Level-2 IFS Thermodynamic Formalism: Gibbs probabilities in the space of probabilities and the push-forward map

Abstract: We will denote by $\mathcal{M}$ the space of Borel probabilities on the symbolic space $\Omega={1,2...,m}^\mathbb{N}$. $\mathcal{M}$ is equipped Monge-Kantorovich metric. We consider here the push-forward map $\mathfrak{T}:\mathcal{M} \to \mathcal{M}$ as a dynamical system. The space of Borel probabilities on $\mathcal{M}$ is denoted by $\mathfrak{M}$. Given a continuous function $A: \mathcal{M}\to \mathbb{R}$, an {\it a priori} probability $\Pi_0$ on $\mathcal{M}$, and a certain convolution operation acting on pairs of probabilities on $\mathcal{M}$, we define an associated Level-2 IFS Ruelle operator. We show the existence of an eigenfunction and an eigenprobability $\hat{\Pi}\in\mathfrak{M}$ for such an operator.

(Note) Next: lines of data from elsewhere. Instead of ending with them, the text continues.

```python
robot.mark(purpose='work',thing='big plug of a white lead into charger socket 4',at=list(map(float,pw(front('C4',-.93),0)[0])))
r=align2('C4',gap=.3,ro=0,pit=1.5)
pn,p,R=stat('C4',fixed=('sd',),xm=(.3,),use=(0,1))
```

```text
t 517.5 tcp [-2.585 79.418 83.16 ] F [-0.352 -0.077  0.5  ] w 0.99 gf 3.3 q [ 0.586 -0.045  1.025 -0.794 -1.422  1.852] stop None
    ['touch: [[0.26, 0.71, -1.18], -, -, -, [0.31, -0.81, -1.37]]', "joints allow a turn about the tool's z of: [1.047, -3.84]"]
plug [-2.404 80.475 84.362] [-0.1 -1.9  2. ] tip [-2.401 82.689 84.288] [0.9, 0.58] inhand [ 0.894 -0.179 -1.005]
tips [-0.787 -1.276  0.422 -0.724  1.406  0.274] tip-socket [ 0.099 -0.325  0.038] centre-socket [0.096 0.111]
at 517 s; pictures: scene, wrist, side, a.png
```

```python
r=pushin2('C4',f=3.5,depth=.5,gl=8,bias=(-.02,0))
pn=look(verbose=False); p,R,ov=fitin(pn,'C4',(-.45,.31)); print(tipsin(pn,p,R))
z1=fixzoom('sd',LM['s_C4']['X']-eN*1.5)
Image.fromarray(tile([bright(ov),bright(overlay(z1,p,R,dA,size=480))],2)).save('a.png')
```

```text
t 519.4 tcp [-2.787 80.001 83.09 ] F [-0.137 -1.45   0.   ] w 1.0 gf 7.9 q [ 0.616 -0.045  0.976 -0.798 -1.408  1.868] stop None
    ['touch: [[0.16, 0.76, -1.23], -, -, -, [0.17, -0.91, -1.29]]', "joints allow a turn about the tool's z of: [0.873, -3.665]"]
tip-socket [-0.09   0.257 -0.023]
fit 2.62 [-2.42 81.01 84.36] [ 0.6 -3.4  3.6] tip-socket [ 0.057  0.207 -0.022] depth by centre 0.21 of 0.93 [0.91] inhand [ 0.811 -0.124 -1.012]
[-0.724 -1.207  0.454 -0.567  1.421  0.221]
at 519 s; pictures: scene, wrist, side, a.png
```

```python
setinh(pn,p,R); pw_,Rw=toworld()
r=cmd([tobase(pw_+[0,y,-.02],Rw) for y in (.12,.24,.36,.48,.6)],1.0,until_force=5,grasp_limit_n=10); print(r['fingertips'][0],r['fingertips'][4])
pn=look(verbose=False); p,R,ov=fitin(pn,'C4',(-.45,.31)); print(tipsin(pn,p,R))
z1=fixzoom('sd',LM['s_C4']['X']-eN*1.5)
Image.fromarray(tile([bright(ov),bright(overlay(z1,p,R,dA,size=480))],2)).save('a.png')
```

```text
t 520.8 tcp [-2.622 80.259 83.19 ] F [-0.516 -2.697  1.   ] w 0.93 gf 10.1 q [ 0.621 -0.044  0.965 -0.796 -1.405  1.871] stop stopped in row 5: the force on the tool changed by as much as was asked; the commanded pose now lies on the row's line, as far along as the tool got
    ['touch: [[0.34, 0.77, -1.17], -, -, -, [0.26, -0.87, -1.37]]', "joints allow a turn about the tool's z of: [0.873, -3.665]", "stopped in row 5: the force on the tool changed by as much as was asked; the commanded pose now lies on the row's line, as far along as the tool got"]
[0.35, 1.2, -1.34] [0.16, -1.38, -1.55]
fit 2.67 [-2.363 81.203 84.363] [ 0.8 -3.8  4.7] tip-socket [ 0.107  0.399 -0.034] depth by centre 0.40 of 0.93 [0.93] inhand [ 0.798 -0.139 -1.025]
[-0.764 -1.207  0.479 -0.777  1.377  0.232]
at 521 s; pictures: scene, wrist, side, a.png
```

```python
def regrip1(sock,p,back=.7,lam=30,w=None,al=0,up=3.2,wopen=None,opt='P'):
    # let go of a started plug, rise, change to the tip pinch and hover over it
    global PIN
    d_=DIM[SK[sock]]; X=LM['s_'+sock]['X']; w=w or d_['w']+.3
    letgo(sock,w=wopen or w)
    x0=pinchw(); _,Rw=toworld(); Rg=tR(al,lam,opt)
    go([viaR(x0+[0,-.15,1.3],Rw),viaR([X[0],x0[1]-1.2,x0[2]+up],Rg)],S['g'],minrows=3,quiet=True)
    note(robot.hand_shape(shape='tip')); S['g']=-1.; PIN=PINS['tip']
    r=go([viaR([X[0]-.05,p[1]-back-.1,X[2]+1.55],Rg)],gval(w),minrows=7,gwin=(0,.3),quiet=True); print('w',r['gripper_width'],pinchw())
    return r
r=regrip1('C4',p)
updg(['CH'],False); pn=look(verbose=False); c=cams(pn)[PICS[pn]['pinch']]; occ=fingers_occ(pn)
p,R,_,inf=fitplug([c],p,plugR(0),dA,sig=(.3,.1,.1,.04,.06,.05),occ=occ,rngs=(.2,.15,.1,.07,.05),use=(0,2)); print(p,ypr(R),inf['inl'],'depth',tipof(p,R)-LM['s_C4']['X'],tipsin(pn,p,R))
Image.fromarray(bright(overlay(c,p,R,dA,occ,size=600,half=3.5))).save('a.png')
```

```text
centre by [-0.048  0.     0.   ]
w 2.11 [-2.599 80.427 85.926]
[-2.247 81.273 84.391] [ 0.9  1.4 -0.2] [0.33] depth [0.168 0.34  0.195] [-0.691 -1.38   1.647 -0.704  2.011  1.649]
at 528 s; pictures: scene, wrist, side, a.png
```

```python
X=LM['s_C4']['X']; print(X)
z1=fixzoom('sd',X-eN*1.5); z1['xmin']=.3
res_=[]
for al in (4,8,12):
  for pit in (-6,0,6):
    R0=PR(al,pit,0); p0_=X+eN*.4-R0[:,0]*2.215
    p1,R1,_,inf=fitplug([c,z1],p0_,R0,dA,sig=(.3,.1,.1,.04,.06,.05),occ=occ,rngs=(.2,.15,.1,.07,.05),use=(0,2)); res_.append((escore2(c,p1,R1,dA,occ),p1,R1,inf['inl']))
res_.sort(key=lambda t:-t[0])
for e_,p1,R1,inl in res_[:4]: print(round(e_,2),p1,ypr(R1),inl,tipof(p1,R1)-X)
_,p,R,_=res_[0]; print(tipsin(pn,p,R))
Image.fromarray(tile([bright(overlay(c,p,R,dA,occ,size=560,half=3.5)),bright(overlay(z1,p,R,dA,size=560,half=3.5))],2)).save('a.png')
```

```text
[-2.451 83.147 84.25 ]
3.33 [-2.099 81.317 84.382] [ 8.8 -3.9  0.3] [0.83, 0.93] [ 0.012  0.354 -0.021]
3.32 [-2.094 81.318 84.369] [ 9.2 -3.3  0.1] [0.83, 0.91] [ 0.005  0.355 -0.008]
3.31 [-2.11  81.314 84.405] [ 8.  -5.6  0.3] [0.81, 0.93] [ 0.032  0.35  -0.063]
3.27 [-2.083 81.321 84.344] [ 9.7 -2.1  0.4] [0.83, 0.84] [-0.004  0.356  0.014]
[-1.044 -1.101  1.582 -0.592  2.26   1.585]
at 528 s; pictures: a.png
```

Under a normalization condition for $A$, we show the existence of some $\mathfrak{T}$-invariant probabilities $\hat{\Pi}\in\mathfrak{M}.$ We are able to define the variational entropy of such $\hat{\Pi}$ and a related maximization pressure problem associated to $A$. In some particular examples, we show how to get eigenprobabilities solutions on $\mathfrak{M}$ for the Level-2 Thermodynamic Formalism problem from eigenprobabilities on $\mathcal{M}$ for the classical (Level-1) Thermodynamic Formalism. These examples highlight the fact that our approach is a natural generalization of the classic case.